Si pudiera poner en una hipotética “balanza nacional”, las cosas buenas y las cosas malas de nuestro país, algunos (influenciados por pésima la situación actual) pensaréis que triunfan las malas. Otros como yo, sin embargo pensaréis que hay neutralizadores invisibles que hacen que la cosa se modere al menos en nuestra cabeza –yo lo llamo buena actitud-, y algunos otros utópicos, simplemente que “España va bien”.
Hoy voy a hablar de las cosas que calibran nuestra balanza nacional por el lado positivo.
Hoy apuesto por nuestra marca, por nuestras ganas y sobre todo por la buena actitud que la mayoría de los españoles mantenemos en esta situación que se evidencia tan incierta y me aventuraré a asegurar que los hombros arrimados, en vez de acobardar… estimulan.
En este sentido, son muchos lo que actualmente pasamos por una mala racha en el trabajo. Ciñéndome a noticias ofrecidas en diferentes medios, 90 de cada 100 personas en España se quieren cambiar de trabajo porque están hartos, y 25 de cada 100 directamente NO TIENEN ni trabajo.
Ése 90 de 100 (que ya nos podríamos quejar menos, pues por lo menos tenemos un trabajo mejor o peor), cobramos tarde o no cobramos hasta el mes siguiente, nos exigen mucho más a cambio de mucho menos, nos enfrentamos a malas formas y maneras muchas veces, hay cero ganas, cero incentivos, la buena predisposición se evade, las ganas se van por el lavabo y los peores enemigos de la motivación se toman el primer café de la mañana a nuestro lado para recordarnos lo desgraciados que somos…
¿Y dentro de toda esta desgracia desgarradora quién aparece para compartir nuestro café amargo de primera hora? Nuestros amigos, nuestra familia, nuestra pareja, ese amigo de inglés, francés o alemán que sólo ves 5 horas a la semana, esa peluquera o cocinera cuyo cuñado trabaja en un despacho muy importante, el portero de tu casa, tu mejor amiga y su padre, TODOS de pronto son tus aliados, son NUESTROS ALIADOS. Todos ellos así de pronto, de la nada, son más hombros y por ende más estímulos, más esperanza para que nuestro cambio llegue.
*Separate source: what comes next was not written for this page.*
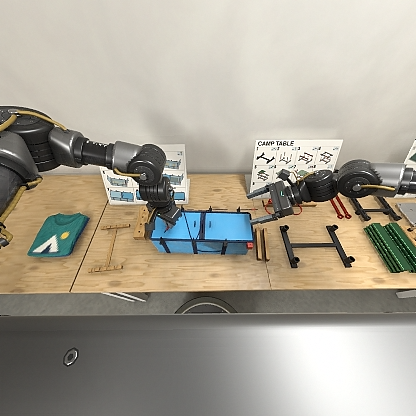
Es alucinante ver como gente de la que jamás esperamos nada se vuelca con nosotros y “nuestra desgracia”. Lo pongo entre comillas porque le quiero quitar peso. Muchos se irían felices a capar monos a la china antes de seguir trabajando en su actual trabajo, -¡Sí!-, son unos afortunados por estar vivos y tener un trabajo –¡También!-. Es fundamental mantener esta actitud hasta el día en que llegue el cambio, ¡porque llegará!
Dicho esto, vuelvo al tema de la gente que nos rodea y su generosidad. Es una auténtica maravilla ver cómo la generosidad fluctúa no sólo de boca en boca sino que también está en la cola del paro dejándose escuchar, en nuestros amigos, en la boca de nuestros familiares y parejas, en la frutería o la portería ¡incluso en la peluquería!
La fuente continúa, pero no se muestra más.